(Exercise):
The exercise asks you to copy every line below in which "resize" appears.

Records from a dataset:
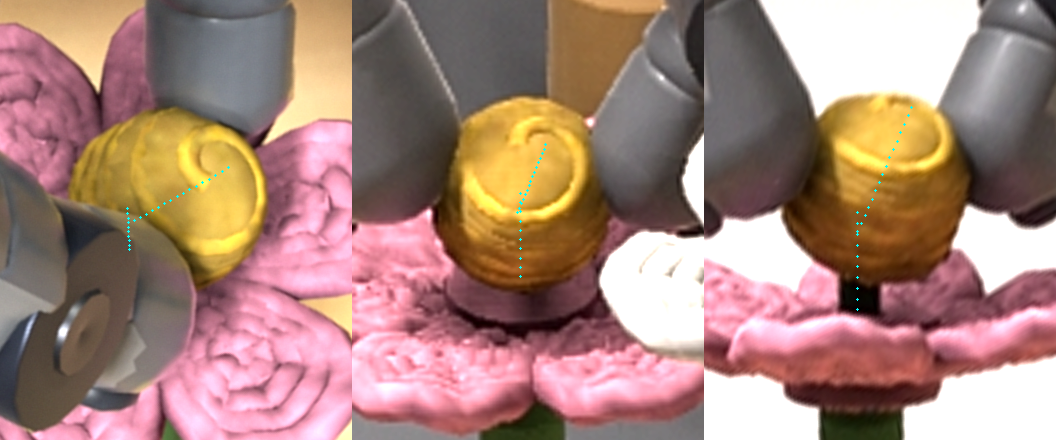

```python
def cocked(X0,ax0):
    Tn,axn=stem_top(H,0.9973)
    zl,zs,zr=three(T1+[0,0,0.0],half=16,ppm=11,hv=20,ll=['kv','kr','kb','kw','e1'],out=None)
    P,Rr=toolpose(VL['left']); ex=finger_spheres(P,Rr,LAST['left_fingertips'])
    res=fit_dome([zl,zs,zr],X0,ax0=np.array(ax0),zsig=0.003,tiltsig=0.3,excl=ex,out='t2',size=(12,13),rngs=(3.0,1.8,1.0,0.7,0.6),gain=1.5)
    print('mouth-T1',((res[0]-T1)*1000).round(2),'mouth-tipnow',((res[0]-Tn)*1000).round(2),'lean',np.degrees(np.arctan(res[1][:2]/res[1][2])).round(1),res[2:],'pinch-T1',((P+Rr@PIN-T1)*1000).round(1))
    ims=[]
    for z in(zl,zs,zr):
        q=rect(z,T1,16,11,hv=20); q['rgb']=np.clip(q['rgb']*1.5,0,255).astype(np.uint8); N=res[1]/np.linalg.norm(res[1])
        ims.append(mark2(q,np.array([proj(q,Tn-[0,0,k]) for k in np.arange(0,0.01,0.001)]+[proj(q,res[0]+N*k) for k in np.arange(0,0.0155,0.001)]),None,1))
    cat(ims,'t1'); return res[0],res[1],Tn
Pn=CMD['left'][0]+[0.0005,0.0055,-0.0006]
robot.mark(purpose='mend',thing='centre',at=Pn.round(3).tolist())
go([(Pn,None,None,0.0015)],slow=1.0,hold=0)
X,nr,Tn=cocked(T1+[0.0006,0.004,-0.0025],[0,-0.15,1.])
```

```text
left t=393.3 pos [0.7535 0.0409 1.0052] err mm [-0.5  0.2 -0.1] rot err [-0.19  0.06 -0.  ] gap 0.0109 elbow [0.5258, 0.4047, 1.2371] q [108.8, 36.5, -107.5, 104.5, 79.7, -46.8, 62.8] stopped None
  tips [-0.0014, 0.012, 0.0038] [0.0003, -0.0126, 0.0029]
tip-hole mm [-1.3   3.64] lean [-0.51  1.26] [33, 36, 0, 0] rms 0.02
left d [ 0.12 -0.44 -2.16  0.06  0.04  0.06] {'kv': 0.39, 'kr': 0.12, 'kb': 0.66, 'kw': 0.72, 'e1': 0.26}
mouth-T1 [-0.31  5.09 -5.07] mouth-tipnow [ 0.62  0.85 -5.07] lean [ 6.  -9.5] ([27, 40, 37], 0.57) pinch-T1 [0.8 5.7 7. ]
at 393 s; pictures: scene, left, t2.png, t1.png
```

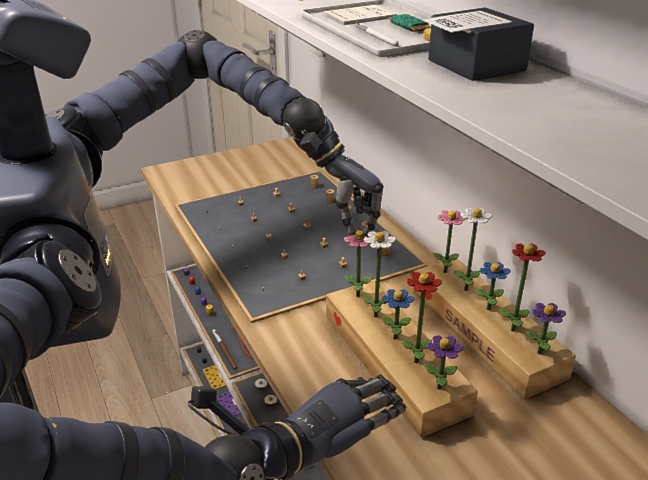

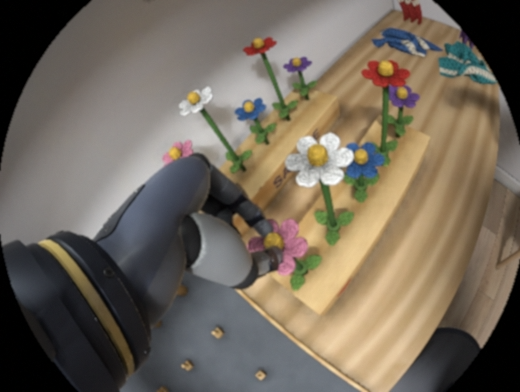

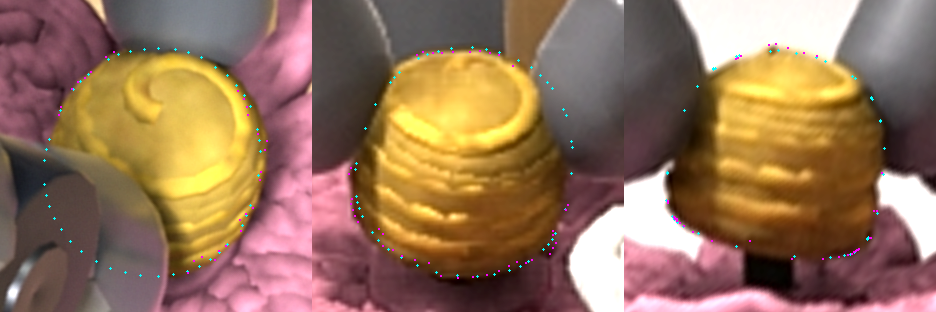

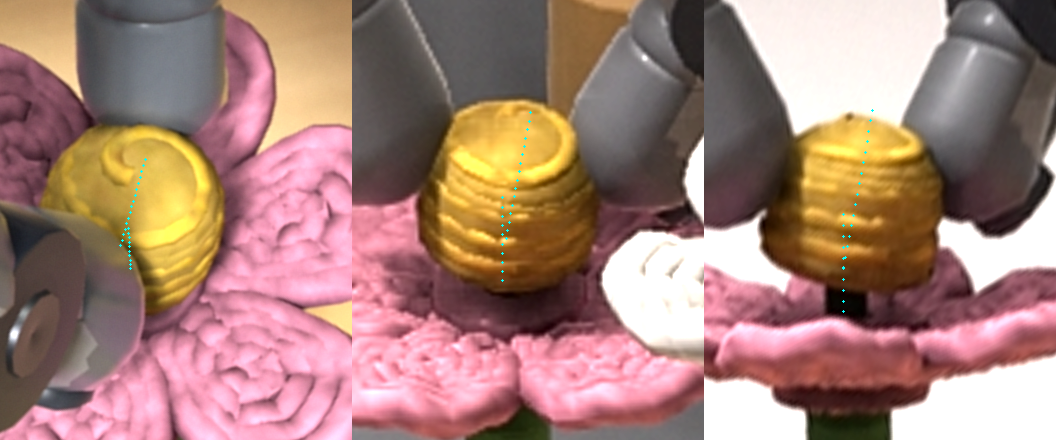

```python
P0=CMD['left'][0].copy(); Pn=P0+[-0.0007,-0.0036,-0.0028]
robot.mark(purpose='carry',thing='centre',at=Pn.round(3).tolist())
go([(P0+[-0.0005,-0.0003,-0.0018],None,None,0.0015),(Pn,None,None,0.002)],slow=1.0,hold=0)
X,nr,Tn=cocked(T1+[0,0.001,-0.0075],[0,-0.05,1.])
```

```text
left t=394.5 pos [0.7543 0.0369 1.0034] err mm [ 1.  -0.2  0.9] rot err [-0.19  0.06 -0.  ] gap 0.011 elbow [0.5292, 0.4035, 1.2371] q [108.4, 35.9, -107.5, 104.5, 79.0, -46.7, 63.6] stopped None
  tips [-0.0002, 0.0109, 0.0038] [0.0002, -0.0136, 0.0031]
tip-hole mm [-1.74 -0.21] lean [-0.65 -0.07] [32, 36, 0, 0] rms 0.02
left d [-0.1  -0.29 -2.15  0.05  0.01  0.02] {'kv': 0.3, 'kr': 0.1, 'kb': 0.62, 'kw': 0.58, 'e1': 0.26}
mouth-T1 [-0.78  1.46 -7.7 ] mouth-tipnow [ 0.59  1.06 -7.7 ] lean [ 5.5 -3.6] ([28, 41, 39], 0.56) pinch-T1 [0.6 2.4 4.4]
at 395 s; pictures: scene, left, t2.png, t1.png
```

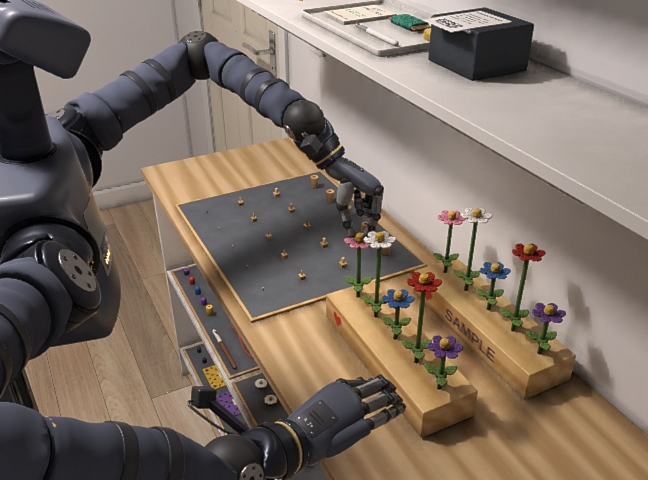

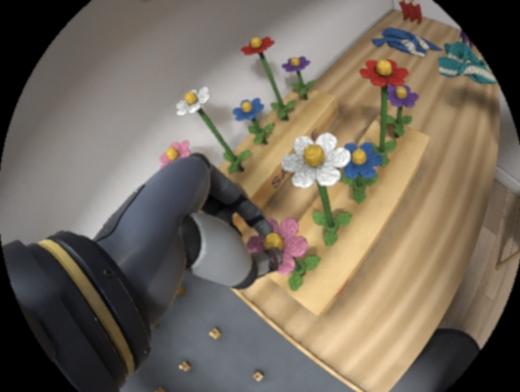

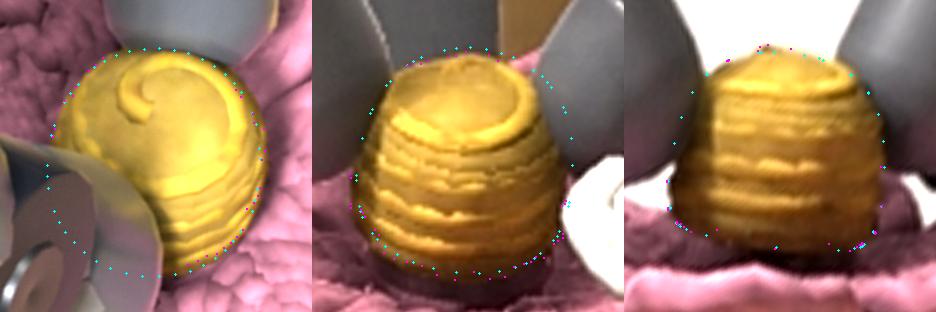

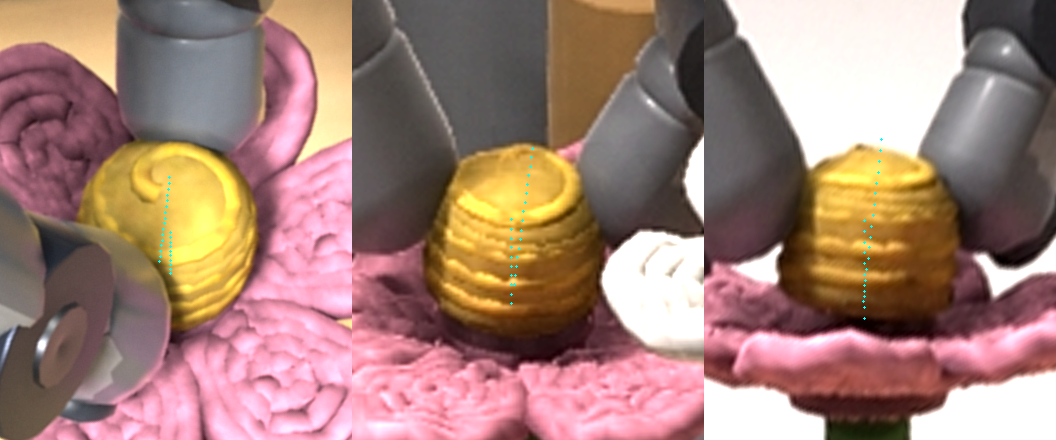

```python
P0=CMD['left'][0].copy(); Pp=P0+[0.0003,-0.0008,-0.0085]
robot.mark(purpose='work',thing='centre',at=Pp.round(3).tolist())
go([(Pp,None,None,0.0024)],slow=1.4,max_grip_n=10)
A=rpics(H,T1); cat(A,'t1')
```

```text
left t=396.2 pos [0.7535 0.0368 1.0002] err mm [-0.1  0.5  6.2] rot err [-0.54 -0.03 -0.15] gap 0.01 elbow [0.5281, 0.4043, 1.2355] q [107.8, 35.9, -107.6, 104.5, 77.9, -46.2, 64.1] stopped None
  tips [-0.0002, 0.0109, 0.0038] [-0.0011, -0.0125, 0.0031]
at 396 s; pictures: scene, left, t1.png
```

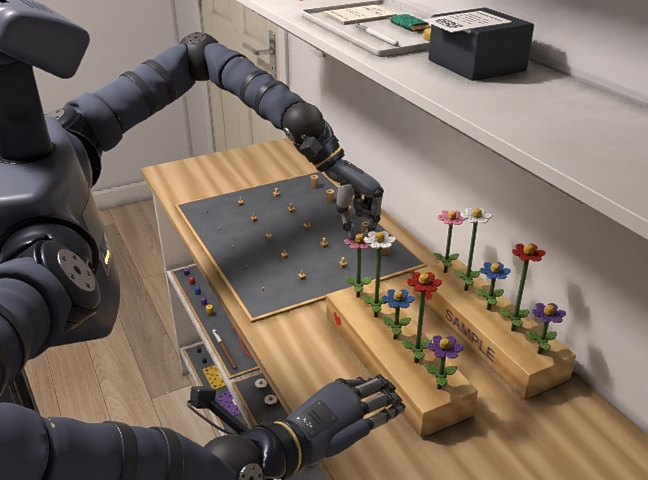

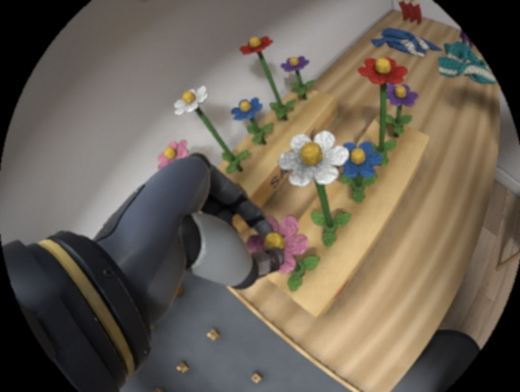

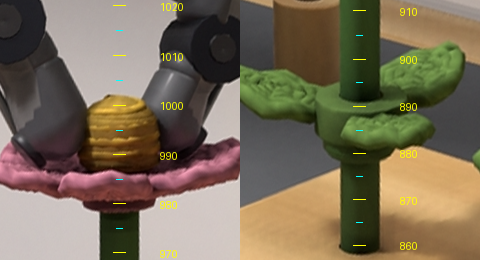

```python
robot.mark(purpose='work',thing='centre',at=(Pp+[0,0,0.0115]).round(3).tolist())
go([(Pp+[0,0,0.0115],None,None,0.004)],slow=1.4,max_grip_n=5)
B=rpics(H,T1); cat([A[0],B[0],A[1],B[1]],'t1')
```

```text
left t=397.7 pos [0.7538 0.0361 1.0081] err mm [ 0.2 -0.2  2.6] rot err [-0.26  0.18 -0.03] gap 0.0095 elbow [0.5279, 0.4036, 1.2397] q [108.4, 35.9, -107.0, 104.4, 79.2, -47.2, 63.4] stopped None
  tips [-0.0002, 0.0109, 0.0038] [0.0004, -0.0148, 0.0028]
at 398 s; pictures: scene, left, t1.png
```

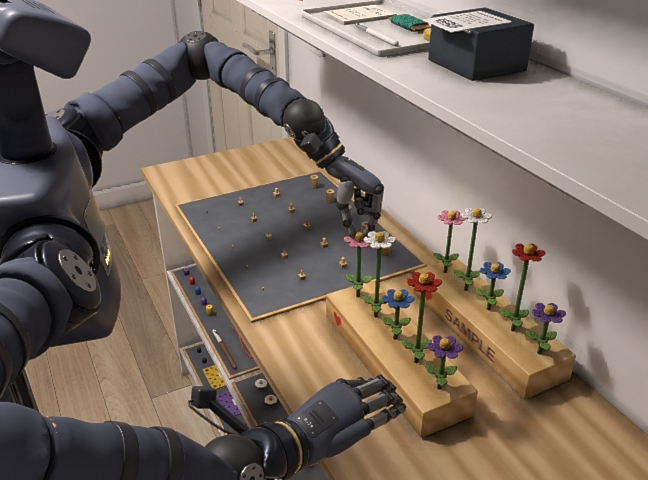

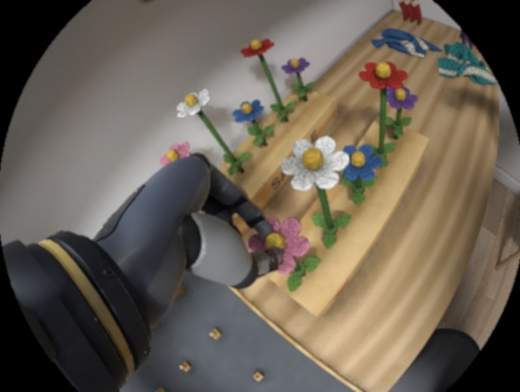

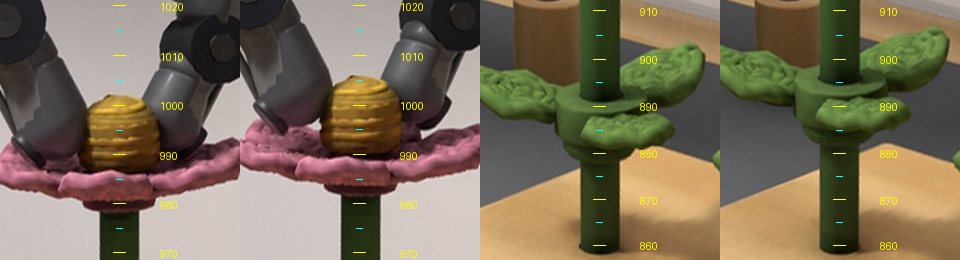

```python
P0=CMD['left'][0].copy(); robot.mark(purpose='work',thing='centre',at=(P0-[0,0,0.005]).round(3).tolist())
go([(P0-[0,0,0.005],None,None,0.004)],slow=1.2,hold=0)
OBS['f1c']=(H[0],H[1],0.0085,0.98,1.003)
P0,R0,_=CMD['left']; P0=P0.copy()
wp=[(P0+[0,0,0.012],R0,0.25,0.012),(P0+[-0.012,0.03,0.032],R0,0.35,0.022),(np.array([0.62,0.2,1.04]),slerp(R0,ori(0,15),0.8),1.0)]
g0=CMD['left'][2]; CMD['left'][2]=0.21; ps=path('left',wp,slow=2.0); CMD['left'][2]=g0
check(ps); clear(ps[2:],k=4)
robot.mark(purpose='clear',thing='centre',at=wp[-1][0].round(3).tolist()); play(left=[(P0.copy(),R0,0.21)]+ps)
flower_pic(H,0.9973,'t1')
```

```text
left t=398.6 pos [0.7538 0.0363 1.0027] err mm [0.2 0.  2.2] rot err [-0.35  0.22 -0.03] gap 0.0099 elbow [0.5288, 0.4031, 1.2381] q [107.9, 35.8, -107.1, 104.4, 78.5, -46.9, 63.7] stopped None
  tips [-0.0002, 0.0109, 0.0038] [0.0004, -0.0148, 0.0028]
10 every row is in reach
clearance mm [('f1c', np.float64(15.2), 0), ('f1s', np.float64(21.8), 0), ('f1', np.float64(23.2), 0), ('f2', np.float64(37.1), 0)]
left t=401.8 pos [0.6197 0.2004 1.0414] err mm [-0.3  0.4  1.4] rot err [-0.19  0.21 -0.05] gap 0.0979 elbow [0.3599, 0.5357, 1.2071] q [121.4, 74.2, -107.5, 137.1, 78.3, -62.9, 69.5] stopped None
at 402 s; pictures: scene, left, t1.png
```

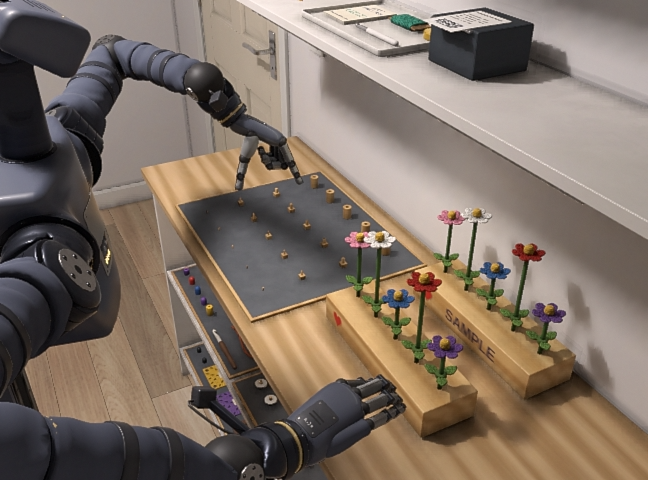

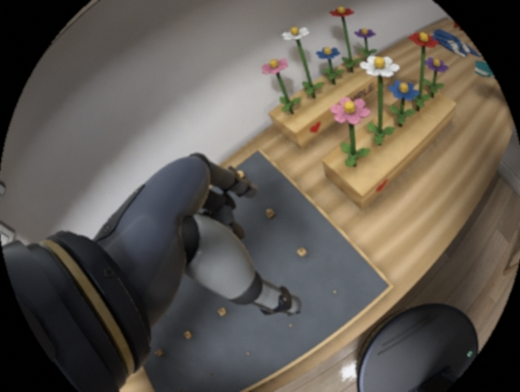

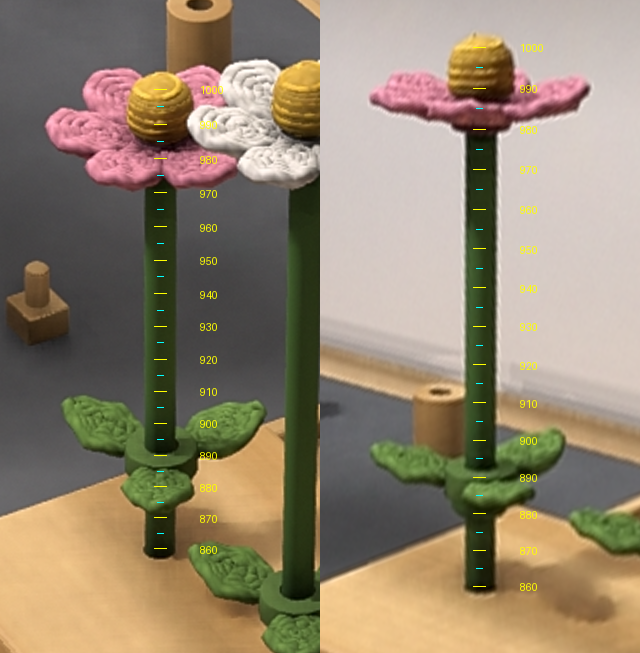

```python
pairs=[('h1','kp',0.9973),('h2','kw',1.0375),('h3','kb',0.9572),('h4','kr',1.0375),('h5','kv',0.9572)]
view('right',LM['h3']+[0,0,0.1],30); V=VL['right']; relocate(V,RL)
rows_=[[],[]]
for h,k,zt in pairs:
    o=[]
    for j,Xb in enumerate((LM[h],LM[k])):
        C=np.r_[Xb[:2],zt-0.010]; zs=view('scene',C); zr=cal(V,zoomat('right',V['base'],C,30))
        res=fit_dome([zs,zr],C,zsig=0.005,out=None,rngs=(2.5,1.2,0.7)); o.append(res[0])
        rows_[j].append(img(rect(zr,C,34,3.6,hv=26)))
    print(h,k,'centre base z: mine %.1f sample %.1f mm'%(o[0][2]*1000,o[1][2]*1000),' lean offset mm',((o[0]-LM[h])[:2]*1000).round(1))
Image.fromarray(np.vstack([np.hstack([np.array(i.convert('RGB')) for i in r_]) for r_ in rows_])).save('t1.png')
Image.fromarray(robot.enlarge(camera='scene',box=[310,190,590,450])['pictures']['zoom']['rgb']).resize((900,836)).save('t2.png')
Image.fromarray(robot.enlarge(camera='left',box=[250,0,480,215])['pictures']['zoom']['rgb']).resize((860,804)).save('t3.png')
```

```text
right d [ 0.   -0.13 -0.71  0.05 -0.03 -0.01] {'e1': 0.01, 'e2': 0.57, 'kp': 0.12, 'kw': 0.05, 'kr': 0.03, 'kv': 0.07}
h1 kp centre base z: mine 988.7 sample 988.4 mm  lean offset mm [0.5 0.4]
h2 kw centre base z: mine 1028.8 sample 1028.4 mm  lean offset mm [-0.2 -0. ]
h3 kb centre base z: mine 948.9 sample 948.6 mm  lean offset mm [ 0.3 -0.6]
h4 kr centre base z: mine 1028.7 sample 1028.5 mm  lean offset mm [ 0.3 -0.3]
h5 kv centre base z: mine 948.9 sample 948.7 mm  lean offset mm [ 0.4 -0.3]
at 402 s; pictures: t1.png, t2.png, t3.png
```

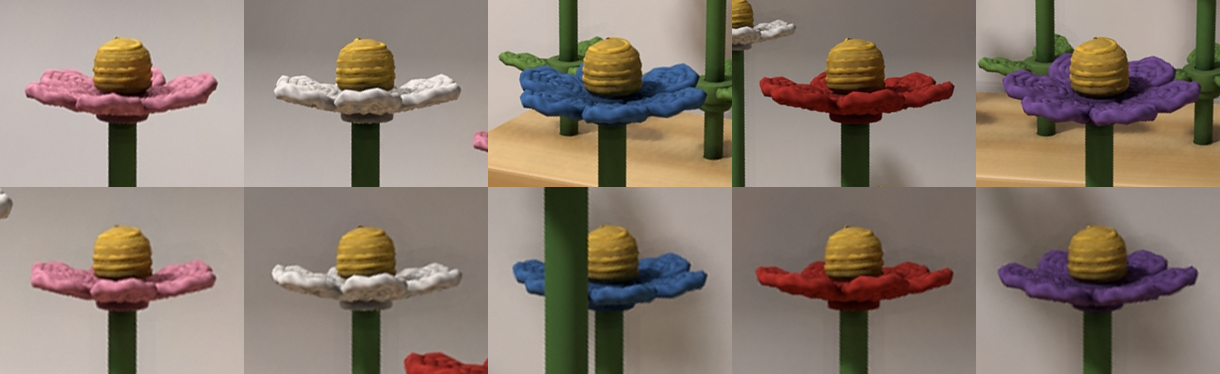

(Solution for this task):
Image.fromarray(robot.enlarge(camera='scene',box=[310,190,590,450])['pictures']['zoom']['rgb']).resize((900,836)).save('t2.png')
Image.fromarray(robot.enlarge(camera='left',box=[250,0,480,215])['pictures']['zoom']['rgb']).resize((860,804)).save('t3.png')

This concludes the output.